Quando ho rincalzato: “Ma non è limitante essere obbligate ad andare in giro tutte coperte’?”, loro mi hanno risposto che è una loro scelta e guardare senza essere viste, anche nelle espressioni, è spesso un vantaggio. L’ho compreso quando, al ritorno del viaggio, ho tolto il niqab, all’improvviso mi sono sentita “nuda”, scoperta, come se la mia anima, i miei sentimenti e le mie emozioni fossero alla mercé di tutti. Con questo non voglio dire che indossare il niqab sia la scelta migliore ma ha i suoi aspetti positivi, la gente non ti legge in viso e tra le pareti domestiche sei libera. Noi donne occidentali siamo per la libertà ovunque e questo può voler dire anche indossare il niqab solo quando conviene.
A Sana’a se le donne indossano il niqab gli uomini portano sul ventre una sorta di coltello-pugnale con una corta lama curva: la jambiya, tipico accessorio d’abbigliamento maschile a partire dai 14 anni. Si tratta di un’arma per la difesa personale, oggi è soprattutto uno status symbol, caratteristico dell’uomo quando diventa adulto ed è un oggetto per comunicare alla comunità il proprio prestigio all’interno della tribù ed è indossato anche dalle alte cariche dello stato. Può essere estratta solo in caso di estrema necessità o in occasione di alcune ricorrenze e festività (la danza dei coltelli, con uso delle jambiya, è ancora oggi parte integrante del matrimonio yemenita).
Il modo migliore per entrare a Sana’a è da Bab al-Yaman ( arabo : باب اليمن ), letteralmente la “Porta dello Yemen”. Si tratta della porta principale all’estremità meridionale della vecchia cinta muraria fortificata di Sana’a. Fu costruita nel XVII secolo dai Turchi.
Appena oltrepassata si entra subito in contatto con la splendida architettura yemenita con le alte case torreggianti. Un itinerario consigliato è quello dei caravanserragli (samsarah), strutture destinate ad ospitare i mercanti e i loro animali. Molti sono in rovina ma alcuni sono stati trasformati in residenze o centri commerciali di artigianato.
Alle spalle di muri di fango e nei cortili delle abitazioni spesso si trovano rigogliosi giardini e frutteti, sono visibili dai palazzi più alti e dai mafraj. Tra le case sono incastonati gli orti che rendevano la città autosufficiente quanto a frutta e verdura. Mentre cammini e incroci gli sguardi delle donne velate ti stupisci quando da lontano qualcuno le riconosce, solo dallo sguardo, e le saluta. Tra le visite imperdibili quella al National Museum, ricco di stupende collezioni di arte antica.
Un’esperienza imperdibile, dove il bagno in uno stabilimento pubblico è tradizione, è l’hammam.

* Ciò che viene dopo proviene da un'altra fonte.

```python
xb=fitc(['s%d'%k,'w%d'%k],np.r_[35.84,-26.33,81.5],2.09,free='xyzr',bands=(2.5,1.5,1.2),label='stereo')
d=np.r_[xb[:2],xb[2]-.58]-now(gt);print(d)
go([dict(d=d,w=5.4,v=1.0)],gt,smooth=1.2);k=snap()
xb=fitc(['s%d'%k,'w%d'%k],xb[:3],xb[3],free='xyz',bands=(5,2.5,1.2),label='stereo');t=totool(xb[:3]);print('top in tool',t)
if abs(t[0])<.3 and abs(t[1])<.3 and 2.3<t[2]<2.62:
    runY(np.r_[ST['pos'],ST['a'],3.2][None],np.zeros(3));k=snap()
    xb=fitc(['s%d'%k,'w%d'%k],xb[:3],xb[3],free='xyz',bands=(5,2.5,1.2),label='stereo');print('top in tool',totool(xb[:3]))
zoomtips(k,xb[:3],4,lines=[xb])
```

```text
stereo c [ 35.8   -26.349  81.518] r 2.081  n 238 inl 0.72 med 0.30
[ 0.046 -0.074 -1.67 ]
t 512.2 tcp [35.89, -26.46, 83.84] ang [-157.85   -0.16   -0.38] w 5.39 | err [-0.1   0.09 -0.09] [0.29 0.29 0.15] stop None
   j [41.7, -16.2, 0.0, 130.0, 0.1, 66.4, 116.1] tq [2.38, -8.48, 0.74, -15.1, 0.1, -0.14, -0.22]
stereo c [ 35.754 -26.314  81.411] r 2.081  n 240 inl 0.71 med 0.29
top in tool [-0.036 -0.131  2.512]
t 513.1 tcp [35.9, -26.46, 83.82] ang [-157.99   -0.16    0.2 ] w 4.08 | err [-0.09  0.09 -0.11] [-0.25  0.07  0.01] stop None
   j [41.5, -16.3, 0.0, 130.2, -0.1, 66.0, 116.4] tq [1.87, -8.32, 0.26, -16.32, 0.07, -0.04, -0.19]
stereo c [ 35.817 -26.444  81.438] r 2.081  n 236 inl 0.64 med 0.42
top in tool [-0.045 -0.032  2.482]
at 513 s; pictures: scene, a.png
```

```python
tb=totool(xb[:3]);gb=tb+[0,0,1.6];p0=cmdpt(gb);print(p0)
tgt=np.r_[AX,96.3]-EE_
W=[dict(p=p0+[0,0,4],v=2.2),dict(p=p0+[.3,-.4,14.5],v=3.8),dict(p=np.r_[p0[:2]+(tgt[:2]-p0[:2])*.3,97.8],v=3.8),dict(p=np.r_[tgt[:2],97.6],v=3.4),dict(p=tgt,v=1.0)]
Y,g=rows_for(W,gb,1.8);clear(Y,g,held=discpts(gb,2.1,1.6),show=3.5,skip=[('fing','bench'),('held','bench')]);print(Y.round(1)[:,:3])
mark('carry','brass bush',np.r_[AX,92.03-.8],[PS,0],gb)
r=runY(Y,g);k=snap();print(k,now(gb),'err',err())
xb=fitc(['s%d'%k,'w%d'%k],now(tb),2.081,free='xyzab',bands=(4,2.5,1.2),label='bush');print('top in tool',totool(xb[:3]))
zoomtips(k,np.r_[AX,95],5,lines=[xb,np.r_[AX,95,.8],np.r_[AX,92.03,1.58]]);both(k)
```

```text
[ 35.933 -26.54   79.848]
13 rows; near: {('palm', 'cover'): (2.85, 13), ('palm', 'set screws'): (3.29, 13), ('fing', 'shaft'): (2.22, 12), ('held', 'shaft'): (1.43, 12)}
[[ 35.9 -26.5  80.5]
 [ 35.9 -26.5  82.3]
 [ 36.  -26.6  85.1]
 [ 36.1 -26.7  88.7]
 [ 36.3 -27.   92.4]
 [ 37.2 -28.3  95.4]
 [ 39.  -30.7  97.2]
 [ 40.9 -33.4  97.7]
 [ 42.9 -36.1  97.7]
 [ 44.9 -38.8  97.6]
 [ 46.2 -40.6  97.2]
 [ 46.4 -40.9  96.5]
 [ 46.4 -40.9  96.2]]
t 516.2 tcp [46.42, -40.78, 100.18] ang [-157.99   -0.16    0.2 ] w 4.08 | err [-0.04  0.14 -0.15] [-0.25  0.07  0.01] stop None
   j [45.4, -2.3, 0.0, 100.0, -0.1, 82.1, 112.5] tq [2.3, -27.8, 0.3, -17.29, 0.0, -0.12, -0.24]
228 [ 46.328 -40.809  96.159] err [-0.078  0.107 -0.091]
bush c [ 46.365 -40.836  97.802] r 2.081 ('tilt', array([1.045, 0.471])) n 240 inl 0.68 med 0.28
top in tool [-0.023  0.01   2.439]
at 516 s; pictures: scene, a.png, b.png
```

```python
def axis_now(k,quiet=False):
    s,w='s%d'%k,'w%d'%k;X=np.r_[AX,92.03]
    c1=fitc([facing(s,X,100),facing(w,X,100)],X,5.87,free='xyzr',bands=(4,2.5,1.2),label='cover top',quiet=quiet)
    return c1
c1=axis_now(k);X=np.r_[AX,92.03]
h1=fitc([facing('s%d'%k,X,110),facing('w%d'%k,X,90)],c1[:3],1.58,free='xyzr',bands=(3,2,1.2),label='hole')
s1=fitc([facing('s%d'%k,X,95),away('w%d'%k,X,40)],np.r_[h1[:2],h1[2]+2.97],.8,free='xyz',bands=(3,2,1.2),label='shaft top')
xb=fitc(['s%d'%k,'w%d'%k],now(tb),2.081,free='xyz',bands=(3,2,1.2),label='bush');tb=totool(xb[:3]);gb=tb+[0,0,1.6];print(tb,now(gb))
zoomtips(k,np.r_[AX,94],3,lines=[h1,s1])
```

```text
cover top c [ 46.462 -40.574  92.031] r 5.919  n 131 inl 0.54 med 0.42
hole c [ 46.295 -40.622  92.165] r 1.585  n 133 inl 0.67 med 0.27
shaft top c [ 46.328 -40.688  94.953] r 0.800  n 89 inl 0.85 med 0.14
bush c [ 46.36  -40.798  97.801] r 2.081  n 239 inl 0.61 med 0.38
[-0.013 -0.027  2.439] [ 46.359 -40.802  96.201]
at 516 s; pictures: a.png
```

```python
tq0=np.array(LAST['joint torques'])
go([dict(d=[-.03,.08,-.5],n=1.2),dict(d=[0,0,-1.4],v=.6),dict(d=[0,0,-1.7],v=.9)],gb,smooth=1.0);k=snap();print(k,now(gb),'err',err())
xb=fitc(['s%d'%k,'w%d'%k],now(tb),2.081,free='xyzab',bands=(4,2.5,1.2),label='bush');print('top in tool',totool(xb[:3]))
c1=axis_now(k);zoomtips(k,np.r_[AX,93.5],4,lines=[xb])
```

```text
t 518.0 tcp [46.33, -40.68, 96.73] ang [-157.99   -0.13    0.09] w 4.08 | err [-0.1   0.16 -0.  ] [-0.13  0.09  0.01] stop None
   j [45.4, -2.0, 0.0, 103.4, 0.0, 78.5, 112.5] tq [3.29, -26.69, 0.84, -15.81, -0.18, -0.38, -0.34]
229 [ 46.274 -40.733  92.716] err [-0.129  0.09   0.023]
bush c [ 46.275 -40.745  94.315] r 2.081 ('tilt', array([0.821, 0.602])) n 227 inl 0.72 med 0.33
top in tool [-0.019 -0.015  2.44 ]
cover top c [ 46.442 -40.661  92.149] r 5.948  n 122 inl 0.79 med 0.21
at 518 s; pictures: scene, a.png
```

È uno dei modi migliori per entrare in contatto con la cultura e la gente del posto. Sono previsti settori o giornate diverse per uomini e donne, rigorosamente separati. Nella città vecchia sono all’interno di strutture antiche, con poche aperture, sedute di marmo e il gocciolio dell’acqua di sottofondo. Lo scrubbing pulisce e rigenera la pelle.
In Yemen l’età media è molto bassa, questo fa si che ci sono molti bambini, che sono simpaticamente curiosi. Ci hanno sorriso ovunque e volevano sapere tutto di noi. Spesso ci hanno invitato nelle loro case. È stato un piacere parlare con loro e conoscere la loro realtà, noi eravamo curiosi almeno quanto loro. Ora sono le vittime maggiori dei conflitti nel Paese. Arrivederci, a presto.